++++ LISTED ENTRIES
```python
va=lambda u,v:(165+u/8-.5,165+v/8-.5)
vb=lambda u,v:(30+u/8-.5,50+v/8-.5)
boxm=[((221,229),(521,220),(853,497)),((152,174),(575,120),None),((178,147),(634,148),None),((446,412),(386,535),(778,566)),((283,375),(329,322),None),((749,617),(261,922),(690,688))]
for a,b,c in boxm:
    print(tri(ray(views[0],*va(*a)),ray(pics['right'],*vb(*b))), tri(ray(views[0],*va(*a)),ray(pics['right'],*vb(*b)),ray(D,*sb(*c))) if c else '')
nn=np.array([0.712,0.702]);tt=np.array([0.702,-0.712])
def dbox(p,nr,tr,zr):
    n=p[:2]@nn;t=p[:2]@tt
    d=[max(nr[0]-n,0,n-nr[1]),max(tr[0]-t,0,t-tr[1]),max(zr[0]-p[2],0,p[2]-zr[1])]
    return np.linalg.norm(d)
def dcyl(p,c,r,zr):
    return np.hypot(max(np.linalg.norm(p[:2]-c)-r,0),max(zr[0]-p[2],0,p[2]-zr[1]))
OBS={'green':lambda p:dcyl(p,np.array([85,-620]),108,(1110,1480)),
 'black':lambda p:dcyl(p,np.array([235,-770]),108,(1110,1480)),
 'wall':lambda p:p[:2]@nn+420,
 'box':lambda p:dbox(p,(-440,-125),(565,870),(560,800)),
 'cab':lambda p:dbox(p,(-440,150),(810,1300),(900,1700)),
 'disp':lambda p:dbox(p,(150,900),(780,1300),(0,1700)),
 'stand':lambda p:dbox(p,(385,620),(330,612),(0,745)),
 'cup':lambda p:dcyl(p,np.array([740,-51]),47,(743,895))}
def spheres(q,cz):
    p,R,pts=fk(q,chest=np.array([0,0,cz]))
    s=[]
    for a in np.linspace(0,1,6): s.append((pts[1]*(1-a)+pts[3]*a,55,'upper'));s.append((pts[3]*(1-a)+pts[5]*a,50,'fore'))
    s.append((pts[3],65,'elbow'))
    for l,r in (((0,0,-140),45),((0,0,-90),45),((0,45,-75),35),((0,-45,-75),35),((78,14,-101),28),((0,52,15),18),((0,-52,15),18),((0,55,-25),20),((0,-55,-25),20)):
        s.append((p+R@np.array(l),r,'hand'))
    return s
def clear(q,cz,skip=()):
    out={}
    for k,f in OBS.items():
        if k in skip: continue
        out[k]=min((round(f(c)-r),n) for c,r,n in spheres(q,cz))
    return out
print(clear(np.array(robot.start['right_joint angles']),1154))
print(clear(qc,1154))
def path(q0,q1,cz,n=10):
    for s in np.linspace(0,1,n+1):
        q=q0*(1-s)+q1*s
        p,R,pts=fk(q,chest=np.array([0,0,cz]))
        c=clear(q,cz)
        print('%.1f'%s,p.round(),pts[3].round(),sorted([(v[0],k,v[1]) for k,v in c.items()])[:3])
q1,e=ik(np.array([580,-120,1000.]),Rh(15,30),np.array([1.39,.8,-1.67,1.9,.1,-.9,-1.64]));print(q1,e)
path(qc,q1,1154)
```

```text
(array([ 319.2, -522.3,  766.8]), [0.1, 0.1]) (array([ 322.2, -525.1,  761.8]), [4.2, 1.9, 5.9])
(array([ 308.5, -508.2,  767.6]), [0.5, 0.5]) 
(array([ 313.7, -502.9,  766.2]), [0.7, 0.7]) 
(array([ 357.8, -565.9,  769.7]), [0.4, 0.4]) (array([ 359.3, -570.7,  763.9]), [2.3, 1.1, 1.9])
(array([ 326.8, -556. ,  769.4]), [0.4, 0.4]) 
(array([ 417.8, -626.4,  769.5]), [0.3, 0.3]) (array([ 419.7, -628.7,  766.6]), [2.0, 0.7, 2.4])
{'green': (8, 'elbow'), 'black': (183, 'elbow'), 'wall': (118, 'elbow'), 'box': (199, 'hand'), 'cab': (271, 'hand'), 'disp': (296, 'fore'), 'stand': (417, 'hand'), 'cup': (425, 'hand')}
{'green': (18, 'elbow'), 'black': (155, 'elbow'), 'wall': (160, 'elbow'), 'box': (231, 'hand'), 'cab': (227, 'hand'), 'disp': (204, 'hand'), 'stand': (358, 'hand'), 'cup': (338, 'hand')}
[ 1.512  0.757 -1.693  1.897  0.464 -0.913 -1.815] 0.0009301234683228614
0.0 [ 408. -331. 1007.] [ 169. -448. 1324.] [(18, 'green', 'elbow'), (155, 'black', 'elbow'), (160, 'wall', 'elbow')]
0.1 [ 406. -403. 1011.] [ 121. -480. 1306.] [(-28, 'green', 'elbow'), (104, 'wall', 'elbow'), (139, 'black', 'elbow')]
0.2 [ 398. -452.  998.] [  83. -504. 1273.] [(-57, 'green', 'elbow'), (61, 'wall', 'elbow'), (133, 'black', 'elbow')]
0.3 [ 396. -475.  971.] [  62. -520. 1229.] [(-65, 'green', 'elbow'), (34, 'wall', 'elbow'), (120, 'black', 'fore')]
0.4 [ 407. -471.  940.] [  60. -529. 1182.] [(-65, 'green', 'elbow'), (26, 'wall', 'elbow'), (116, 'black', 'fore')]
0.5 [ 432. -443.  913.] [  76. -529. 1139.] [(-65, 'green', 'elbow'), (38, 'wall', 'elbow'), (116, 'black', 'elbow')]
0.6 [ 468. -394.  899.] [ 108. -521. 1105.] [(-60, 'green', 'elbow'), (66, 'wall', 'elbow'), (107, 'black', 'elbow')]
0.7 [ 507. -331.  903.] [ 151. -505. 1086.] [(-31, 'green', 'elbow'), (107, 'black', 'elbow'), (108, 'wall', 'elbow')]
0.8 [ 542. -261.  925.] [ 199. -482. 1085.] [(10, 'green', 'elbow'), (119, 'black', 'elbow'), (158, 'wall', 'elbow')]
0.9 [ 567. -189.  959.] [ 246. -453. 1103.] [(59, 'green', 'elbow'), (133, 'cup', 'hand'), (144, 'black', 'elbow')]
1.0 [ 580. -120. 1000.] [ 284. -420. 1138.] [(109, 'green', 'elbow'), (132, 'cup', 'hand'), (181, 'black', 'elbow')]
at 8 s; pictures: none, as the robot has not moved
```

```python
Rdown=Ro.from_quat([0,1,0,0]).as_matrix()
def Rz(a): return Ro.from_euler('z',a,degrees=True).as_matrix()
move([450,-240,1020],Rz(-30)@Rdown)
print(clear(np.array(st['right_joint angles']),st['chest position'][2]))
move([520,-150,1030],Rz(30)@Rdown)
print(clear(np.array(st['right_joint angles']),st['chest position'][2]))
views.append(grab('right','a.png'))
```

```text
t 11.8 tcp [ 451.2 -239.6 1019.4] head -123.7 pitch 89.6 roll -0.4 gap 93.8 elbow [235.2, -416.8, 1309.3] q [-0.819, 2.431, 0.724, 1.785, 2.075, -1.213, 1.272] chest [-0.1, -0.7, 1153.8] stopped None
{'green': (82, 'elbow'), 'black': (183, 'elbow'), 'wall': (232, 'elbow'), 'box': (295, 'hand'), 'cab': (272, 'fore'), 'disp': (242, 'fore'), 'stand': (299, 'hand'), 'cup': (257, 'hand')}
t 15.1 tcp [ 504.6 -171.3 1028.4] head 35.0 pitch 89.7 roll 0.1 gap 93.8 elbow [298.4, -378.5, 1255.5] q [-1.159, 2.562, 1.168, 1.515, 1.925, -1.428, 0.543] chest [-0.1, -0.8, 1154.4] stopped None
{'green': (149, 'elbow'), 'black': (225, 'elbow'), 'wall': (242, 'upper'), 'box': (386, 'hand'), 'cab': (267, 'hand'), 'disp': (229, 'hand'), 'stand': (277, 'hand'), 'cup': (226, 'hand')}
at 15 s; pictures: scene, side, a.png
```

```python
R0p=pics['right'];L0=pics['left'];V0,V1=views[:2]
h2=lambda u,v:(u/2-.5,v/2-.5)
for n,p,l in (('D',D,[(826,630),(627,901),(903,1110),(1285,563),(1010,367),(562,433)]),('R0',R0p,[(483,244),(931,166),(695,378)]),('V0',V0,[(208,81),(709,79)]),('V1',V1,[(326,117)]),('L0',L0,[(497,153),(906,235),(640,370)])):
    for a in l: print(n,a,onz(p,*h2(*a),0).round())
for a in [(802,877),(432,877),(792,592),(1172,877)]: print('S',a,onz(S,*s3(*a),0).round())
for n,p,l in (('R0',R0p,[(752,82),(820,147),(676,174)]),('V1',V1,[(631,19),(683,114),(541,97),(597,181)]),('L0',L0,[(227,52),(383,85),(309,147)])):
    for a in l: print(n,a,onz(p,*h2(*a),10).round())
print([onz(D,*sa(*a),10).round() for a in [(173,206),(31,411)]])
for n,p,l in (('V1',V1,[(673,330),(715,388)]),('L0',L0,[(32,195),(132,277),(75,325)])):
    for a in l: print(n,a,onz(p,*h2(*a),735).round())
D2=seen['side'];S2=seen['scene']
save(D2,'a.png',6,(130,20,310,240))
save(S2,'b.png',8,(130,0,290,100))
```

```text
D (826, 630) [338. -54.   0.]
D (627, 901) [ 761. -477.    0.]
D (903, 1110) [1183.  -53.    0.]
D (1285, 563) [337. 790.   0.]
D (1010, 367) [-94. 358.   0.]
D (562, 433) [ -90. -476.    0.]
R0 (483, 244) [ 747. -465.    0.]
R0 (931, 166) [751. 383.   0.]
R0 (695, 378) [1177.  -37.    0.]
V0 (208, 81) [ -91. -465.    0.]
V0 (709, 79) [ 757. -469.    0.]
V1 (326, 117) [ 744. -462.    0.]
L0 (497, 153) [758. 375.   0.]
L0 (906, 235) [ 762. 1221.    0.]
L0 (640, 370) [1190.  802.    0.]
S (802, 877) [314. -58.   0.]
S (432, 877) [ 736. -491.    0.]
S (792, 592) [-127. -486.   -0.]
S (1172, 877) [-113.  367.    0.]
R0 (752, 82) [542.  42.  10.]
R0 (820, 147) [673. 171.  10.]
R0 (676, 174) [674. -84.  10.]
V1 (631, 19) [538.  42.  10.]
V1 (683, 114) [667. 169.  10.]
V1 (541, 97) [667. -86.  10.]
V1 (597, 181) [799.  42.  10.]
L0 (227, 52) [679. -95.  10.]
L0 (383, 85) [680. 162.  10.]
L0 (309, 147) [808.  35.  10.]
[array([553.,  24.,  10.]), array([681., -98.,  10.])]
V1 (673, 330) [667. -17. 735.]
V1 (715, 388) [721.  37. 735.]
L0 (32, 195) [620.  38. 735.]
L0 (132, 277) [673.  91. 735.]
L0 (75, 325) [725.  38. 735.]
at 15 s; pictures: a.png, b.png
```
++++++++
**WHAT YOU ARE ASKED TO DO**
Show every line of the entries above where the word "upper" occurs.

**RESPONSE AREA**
    for a in np.linspace(0,1,6): s.append((pts[1]*(1-a)+pts[3]*a,55,'upper'));s.append((pts[3]*(1-a)+pts[5]*a,50,'fore'))
{'green': (149, 'elbow'), 'black': (225, 'elbow'), 'wall': (242, 'upper'), 'box': (386, 'hand'), 'cab': (267, 'hand'), 'disp': (229, 'hand'), 'stand': (277, 'hand'), 'cup': (226, 'hand')}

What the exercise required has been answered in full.